VDIK-Präsident Volker Lange: „Dies ist eine vorteilhafte Lösung; denn die Bundesregierung erhält wesentlichen Handlungsspielraum, um schnell die Änderung und Ausgestaltung der Kfz-Steuer zu entscheiden und damit direkt über Anreize für die rasche Erneuerung des Fahrzeugbestandes zu bestimmen. Dies wäre auch im Sinne der VDIK-Initiative "Pro saubere Luft", mit der die Luftqualität nachhaltig durch den Austausch alter gegen neue Fahrzeuge verbessert werden soll.“

Der VDIK geht davon aus, dass die Umstellung der Kraftfahrzeugsteuer aufkommensneutral erfolgen und insgesamt nicht zu einer Verteuerung der Mobilität führen wird.
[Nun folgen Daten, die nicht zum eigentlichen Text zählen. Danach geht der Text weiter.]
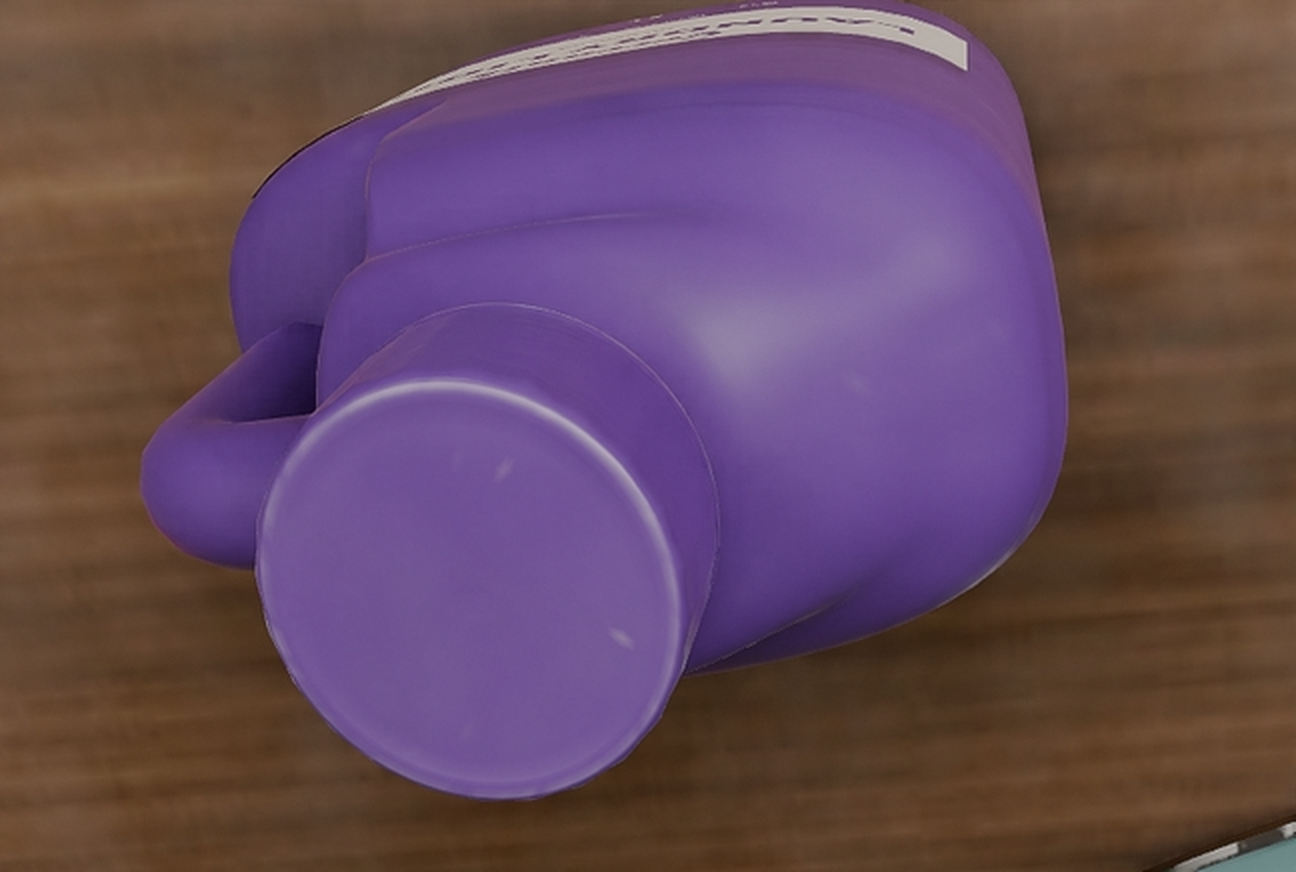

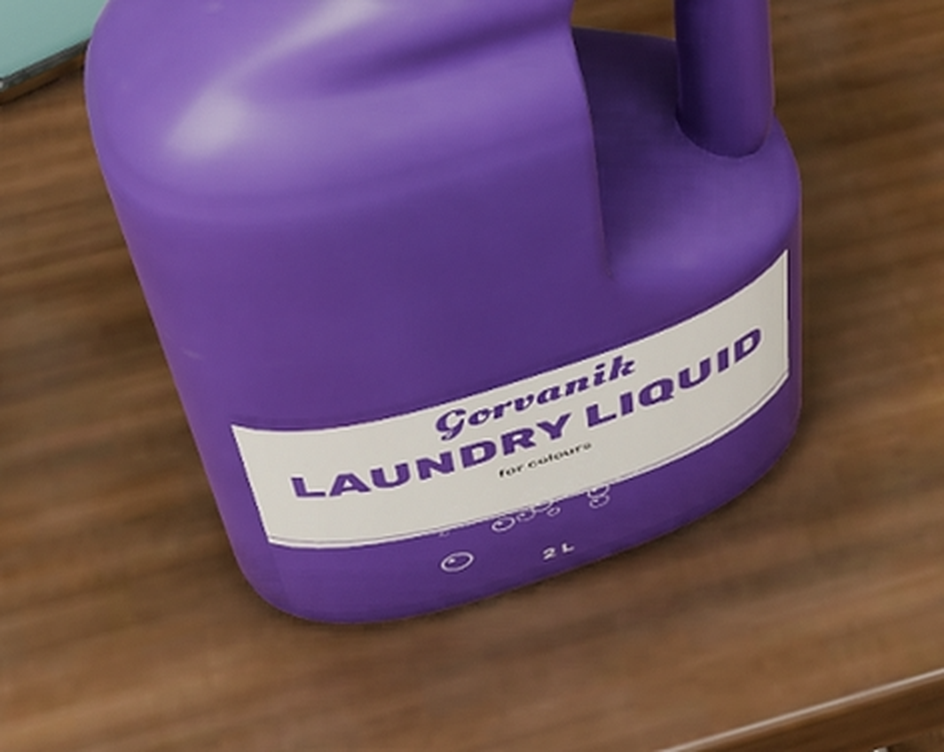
Es bleibt zu hoffen, dass der Bund die nach einem Steuertausch gewonnene Handlungsfreiheit nutzen und der Versuchung widerstehen würde, daraus Steuermehreinnahmen zu generieren und damit dem ohnehin schon schwer belasteten Autofahrer zusätzlich in die Tasche zu greifen.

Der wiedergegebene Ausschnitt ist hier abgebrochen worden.